The *cache is attached once at the edge, holds a sync.Once, and ensures the work runs at most once per request. The mutation is hidden inside sync.Once, which is itself safe. This is one of the few legitimate cases for a mutable value in context — the mutation is one-shot and synchronized.

Comparison: WithoutCancel and value preservation¶

context.WithoutCancel(parent) (Go 1.21+) returns a context that:

• Reports no deadline.
• Has a Done channel of nil.
• Has Err of nil even when the parent is canceled.
• Delegates Value to the parent.

That last property is the reason WithoutCancel is the canonical tool for "spawn a long-running task but keep the request's tracing/correlation IDs." The values flow; the cancellation does not.

go func() {
    bg := context.WithoutCancel(ctx) // keep request ID, drop deadline
    runBackground(bg)
}()

This is the supported pattern for the common need. Before Go 1.21 you had to reimplement the same logic with context.Background() and a manual copy.

Future Directions¶

Discussions in the Go issue tracker mention:

• Possible helpers for "merge two contexts" — currently impossible because chain depth-first is single-parent. A merged context would have multiple ancestors. No accepted proposal yet.
• Possible improvements to pprof labels — already largely done.
• Possible static analysis to flag deep chains — go vet does not currently warn on context.WithValue depth.

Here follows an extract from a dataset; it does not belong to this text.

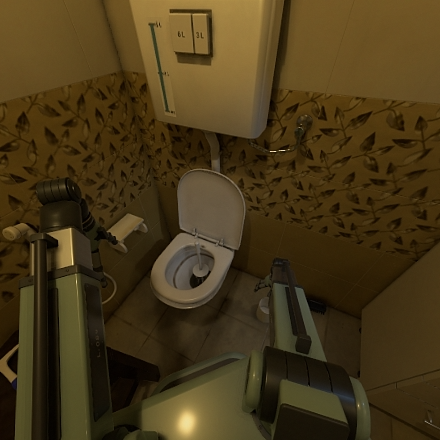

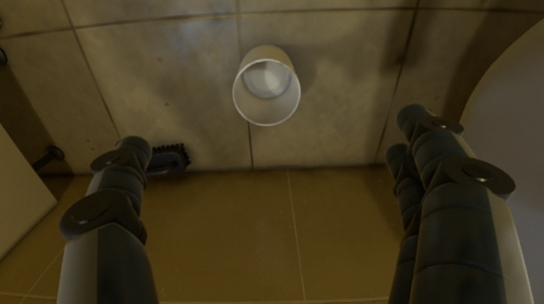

The interface is unlikely to change. The implementation is small and well-understood. Most evolution happens in surrounding APIs: AfterFunc, WithoutCancel, WithCancelCause, etc.

Summary¶

context.WithValue is a 64-byte struct, one allocation, and a linked-list lookup. Its design priorities are predictability and explicitness over speed. The unexported key idiom is enforced by Go's type system: two private types from two packages cannot match, no matter their names. Lookups are linear but fast at realistic depths. The library has no goroutine-local storage and never will; the design philosophy is that explicit context-passing makes APIs testable, composable, and serializable. Knowing the internals lets you reason about cost during profiling and recognise the rare cases where the standard pattern is the wrong shape.